One of the most commonly encountered uses of explicit garbage collection occurs with RMI's distributed garbage collection (DGC). Applications using RMI refer to objects in other virtual machines. Garbage cannot be collected in these distributed applications without occasionally collection the local heap, so RMI forces full collections periodically. The frequency of these collections can be controlled with properties. For example,
java -Dsun.rmi.dgc.client.gcInterval=3600000 -Dsun.rmi.dgc.server.gcInterval=3600000 ...
specifies explicit collection once per hour instead of the default rate of once per minute. However, this may also cause some objects to take much longer to be reclaimed. These properties can be set as high as Long.MAX_VALUE to make the time between explicit collections effectively infinite, if there is no desire for an upper bound on the timeliness of DGC activity.
Isn't Java vulnerable?
The question is : did you read the link ?
This shows that negligible speed issues when developing on small systems may become principal bottlenecks when scaling up to large systems.
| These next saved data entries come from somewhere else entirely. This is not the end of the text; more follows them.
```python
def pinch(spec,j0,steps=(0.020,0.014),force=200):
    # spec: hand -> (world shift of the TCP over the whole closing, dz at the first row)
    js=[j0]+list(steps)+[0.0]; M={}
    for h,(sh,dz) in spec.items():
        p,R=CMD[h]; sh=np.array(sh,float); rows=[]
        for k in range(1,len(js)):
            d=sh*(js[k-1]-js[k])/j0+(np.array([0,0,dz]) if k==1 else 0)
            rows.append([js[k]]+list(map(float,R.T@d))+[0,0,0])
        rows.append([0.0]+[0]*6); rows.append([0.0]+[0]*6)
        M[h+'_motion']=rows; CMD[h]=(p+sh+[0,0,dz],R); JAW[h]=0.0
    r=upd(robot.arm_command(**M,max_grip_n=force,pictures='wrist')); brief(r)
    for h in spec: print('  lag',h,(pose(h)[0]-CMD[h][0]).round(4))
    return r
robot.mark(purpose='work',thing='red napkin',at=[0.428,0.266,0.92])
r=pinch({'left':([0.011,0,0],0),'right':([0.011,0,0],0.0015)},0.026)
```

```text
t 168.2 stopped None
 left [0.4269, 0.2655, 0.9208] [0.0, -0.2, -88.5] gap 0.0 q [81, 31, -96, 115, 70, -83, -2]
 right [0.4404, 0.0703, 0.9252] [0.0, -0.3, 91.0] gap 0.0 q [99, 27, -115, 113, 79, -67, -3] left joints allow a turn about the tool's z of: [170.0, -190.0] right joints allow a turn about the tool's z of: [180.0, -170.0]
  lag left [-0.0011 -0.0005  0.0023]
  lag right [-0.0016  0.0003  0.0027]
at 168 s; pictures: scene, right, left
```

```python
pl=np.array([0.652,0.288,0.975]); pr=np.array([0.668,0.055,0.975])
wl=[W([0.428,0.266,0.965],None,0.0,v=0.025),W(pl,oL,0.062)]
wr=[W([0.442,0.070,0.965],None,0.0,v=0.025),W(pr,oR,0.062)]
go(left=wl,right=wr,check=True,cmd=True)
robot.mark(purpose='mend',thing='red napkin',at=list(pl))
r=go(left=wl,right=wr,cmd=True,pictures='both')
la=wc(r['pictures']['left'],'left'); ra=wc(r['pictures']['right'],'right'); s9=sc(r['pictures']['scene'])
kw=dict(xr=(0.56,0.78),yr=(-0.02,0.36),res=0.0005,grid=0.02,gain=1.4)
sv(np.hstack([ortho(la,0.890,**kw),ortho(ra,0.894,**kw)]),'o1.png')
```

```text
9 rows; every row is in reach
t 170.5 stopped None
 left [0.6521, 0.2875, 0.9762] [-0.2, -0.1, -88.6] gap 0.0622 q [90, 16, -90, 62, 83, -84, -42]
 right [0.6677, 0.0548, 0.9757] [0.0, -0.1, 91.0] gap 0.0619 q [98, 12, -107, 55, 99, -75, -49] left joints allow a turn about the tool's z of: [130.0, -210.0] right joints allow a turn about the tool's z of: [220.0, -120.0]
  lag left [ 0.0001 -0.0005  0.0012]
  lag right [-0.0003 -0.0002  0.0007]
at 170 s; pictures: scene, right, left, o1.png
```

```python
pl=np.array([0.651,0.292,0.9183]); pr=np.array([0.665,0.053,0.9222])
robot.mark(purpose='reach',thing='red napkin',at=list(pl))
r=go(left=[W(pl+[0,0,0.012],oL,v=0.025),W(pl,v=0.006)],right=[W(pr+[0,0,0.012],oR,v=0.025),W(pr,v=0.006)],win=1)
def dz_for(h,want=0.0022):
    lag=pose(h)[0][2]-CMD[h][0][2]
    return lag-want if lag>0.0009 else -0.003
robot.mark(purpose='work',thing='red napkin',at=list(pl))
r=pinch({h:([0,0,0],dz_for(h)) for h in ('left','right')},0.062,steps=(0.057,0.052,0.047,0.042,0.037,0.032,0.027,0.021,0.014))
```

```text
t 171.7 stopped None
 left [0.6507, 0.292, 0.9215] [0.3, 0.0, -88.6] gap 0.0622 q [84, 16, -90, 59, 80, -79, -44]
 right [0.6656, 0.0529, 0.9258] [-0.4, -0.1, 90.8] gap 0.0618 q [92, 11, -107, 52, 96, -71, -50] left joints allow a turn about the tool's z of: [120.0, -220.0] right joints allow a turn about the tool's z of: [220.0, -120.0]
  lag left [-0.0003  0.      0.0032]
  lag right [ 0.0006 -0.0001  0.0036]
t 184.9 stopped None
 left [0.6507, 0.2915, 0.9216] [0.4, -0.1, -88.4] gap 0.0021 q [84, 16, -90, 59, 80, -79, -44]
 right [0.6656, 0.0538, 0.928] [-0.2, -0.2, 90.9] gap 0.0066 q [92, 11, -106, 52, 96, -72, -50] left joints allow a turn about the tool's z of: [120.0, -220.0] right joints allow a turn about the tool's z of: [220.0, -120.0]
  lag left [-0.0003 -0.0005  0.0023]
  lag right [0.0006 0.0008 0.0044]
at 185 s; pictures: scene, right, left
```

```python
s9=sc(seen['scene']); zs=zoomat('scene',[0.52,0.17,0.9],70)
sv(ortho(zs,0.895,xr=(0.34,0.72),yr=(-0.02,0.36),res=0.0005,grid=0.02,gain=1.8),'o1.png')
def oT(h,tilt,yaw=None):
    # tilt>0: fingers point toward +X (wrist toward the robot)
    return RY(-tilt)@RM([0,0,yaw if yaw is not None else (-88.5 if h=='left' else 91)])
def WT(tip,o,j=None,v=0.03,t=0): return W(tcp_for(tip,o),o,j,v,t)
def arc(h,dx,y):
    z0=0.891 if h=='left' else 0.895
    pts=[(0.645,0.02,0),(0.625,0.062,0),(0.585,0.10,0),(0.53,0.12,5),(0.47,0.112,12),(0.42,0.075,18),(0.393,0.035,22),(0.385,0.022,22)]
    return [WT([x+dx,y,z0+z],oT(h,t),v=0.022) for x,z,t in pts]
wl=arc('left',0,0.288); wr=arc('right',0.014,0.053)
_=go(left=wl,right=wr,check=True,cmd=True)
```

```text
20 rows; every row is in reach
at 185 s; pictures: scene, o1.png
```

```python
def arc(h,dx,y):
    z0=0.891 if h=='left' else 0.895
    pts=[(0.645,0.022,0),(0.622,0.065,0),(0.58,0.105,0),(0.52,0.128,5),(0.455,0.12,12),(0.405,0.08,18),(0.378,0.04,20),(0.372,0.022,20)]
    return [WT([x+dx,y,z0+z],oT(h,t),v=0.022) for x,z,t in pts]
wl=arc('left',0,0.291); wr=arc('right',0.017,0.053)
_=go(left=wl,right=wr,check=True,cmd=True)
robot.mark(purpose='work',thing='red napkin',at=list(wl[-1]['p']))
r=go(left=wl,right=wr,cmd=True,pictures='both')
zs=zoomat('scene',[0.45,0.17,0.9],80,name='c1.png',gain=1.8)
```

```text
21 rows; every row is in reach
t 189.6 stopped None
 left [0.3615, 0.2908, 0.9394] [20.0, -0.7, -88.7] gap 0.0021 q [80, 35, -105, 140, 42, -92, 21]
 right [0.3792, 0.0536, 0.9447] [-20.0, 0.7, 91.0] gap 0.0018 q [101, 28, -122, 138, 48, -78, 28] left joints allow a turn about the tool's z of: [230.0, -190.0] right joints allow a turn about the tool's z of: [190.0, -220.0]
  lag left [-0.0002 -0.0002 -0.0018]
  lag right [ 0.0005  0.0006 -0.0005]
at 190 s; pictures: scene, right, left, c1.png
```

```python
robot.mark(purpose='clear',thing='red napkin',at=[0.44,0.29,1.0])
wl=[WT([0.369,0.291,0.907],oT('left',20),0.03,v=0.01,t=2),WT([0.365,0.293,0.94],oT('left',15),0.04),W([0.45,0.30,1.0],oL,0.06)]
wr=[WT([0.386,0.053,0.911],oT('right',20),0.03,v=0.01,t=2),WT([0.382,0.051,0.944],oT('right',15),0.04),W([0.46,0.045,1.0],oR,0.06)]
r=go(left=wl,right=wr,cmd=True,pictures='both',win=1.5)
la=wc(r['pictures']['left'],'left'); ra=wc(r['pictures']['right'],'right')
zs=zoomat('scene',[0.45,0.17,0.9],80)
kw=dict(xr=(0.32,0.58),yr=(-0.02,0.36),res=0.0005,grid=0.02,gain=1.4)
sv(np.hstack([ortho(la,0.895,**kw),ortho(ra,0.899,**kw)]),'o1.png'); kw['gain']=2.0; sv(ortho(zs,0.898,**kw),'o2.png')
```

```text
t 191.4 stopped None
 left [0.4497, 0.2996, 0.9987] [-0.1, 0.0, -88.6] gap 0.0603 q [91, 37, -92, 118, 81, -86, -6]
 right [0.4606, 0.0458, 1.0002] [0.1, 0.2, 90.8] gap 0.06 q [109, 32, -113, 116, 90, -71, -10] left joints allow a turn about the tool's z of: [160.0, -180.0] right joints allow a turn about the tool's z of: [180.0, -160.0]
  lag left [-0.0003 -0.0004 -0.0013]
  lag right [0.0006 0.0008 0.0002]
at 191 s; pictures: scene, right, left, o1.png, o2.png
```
However, small improvements in reducing such a bottleneck can produce large gains in performance. For a sufficiently large system it becomes well worthwhile to select the right garbage collector and to tune it if necessary.
5. Available Collectors
The discussion to this point has been about the serial collector. The Java HotSpot VM includes three different collectors, each with different performance characteristics.
Selecting a Collector
Unless your application has rather strict pause time requirements, first run your application and allow the VM to select a collector. If necessary, adjust the heap size to improve performance. If the performance still does not meet your goals, then use the following guidelines as a starting point for selecting a collector.
I have a teacher who preaches it. He's has a doctorate in computer science and has written several papers on it. I think he is part of the reason it's one of the major languages taught here.
Isn't Windows vulerable?
Who the hell programs in Java by choice when they don't have to?
No operator overloading. Except the String object is overloaded because the language designers didn't even follow their own rules.
I am not going to call your teacher out for being an idiot. But does he have actual real world experience in large IT infrastructures?
I deal in data warehousing. Hadoop is a damn nightmare to deal with every time there are Java updates. Not only is it a nightmare. Having it play nicely with any of my older systems is borderline dark sorcery.
I can't be the only one here who prefers C over C++. I write all my games in it. OOP is the devil
Do they still teach Java as the primary programming language at high schools and universities? I'd wager the only reason most schools even touch Java is because of its unfortunate ubiquity in industry.